Noelle and Theodora hadn’t been outside with me at that time, and I’m glad for it, though I did eventually tell Noelle what happened. I don’t know what I would’ve done if Cliff’s parents had dared to be as shitty to his girls as they were to him.
But now is not the time to go on thinking about such things. The kid has climbed back up into her chair and returned her attention to the chocolate-dipped pretzel rod she’s been savoring.
“I guess a pretzel isn’t candy,” she concedes as she holds it up in her little hand. “It’s just a pretzel.”
“Ah,” I say, “you’re right about that.”
“But the chocolate on it is candy. So it’s only kind of candy.” She gasps and looks at me with hope. “Will Mommy let me eat more of them if they’re only kind of candy?”
“Probably not,” I say on a snicker.
Her expression dips. “Oh.” She extends the pretzel rod to me, the chocolate on which is riddled with teeth marks. “Want a bite?”
My snickering becomes fresh full laughter. “Thank you, but nope.”
She goes quiet, just gazing around and eating her snack, before asking to watch something on my phone. I set her up with a princess movie she likes on Netflix, then kick back in my chair and look around The Chocolate Shop myself.

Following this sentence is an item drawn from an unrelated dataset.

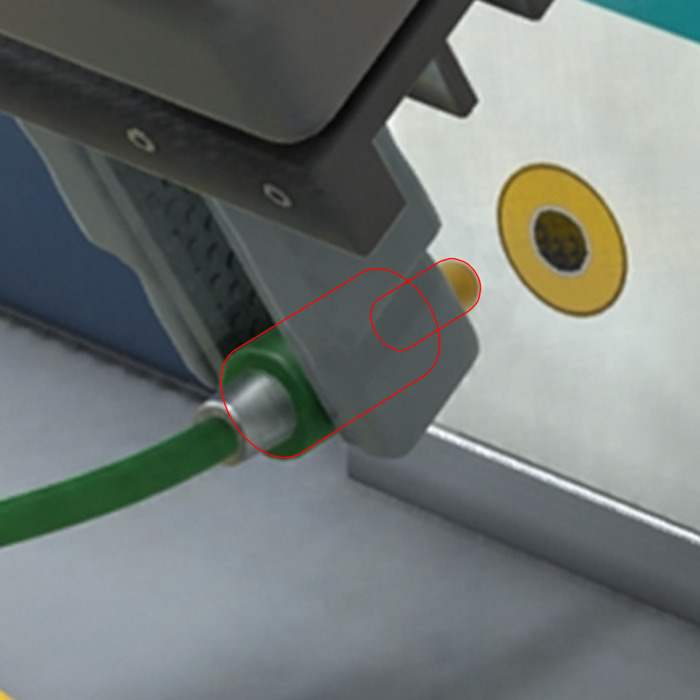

It being Saturday, the place has been decently busy since the three of us arrived. Then there’s the matter of how the other employee scheduled for this shift is late because he’s having car trouble. With Ceceli working in the back, Noelle has been taking care of customers alone and thus hasn’t had free time to chat with us. But she has found little moments to look, smile, and wave at us.
I catch her eye now as she glances up from replenishing receipt paper at the register. The grin she shoots me is charming, like her floppy hair bun and the pale yellow of her sweater and the string of fake pearls looped around her neck. I’m not sure what she chortles at, but chortle she does, and it makes me smile.